Dr Simon Clarke, Associate Professor in Cellular Microbiology at the University of Reading, said: ‘The significant thing here is that being re-infected with a mutated strain demonstrates that it is more likely to be re-infection, rather than the same infection that has hung around because the virus has not actually been got rid of, as some people have suggested happens.’

He added that mutant strains is ‘nothing to be shocked or surprised about’.

Until now, it has been unclear if people can catch SARS-CoV-2 twice for a number of reasons.

It’s not clear how long immunity to the virus lasts – whether it be a few months or several years – and how this differs between people. 

Common cold coronaviruses are known to cause reinfections in less than a year, with cases spiking in the winter.

But experts had hoped that the new coronavirus might behave more like SARS and MERS, also human coronaviruses, which seemed to produce longer-lasting immunity.

Science is still trying to answer questions about immunity, but it’s been challenging because the coronavirus has only been known of for eight months.  

There have been previous alarms about second Covid-19 infections in the past.
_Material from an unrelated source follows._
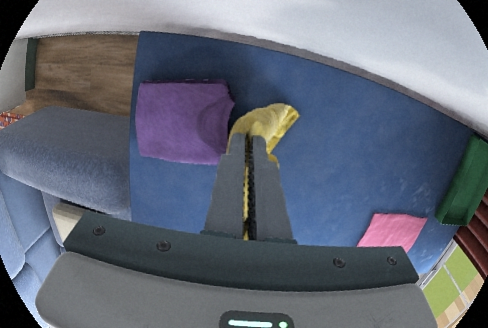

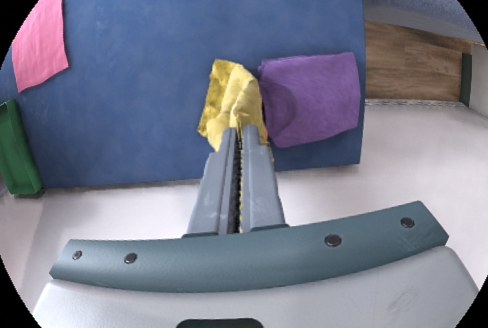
But they were not solid in their evidence.

In April, South Korean officials feared a group of almost 300 people had been reinfected after the country saw the virus fizzle out. 
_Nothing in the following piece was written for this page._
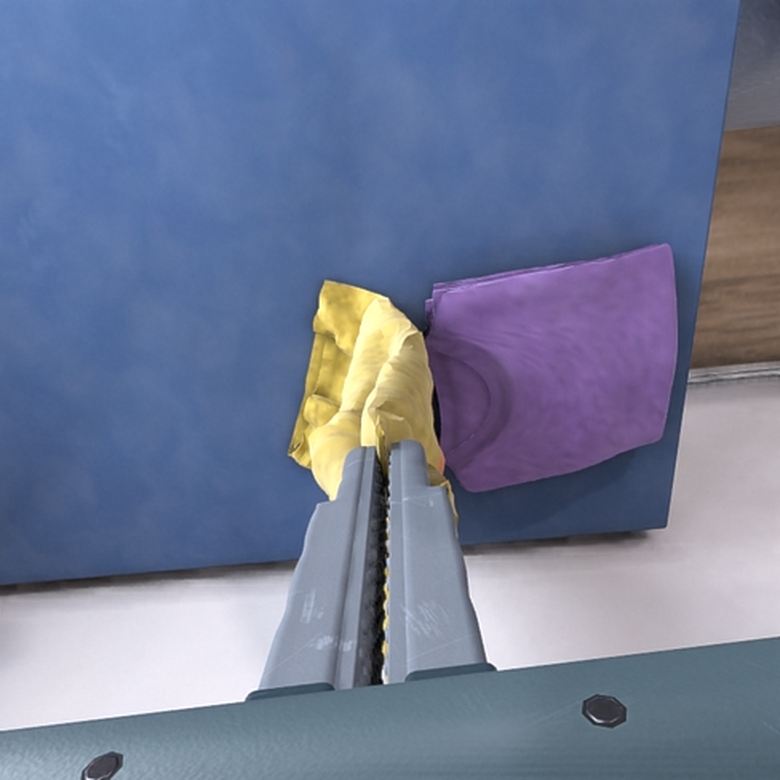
But later, a senior South Korean official, Oh Myoung-don, who leads The Central Clinical Committee for Emerging Disease Control, said the flurry of cases were due to a testing fault – and not a short-lived immunity. 

The infectious disease expert revealed dead virus fragments can remain in the body, possibly for months.

These lingering fragments may cause a positive result, even though the person is not sick or infectious anymore, health chiefs added.  

A Japanese man in his 70s tested positive for coronavirus a second time, in March, after initially being infected while on board the disease-ridden Diamond Princess cruise ship in February.

He tested positive two weeks after he recovered and tested negative. It is not clear how many times he had a negative result. 

It may be possible someone can test positive for longer than two weeks as their body tries to clear the virus, and the negative result was false.

A Japanese woman was also diagnosed again two weeks after her recovery. 

The woman, working as a tour bus guide in Wuhan, where the disease first emerged in December 2019, tested positive on February 26 after a negative result on February 6.

The details are sparse, but the woman had reportedly suffered no symptoms for at least a week between the two episodes. 

Academics said it was a ‘concern’, but there was too little information to draw conclusions.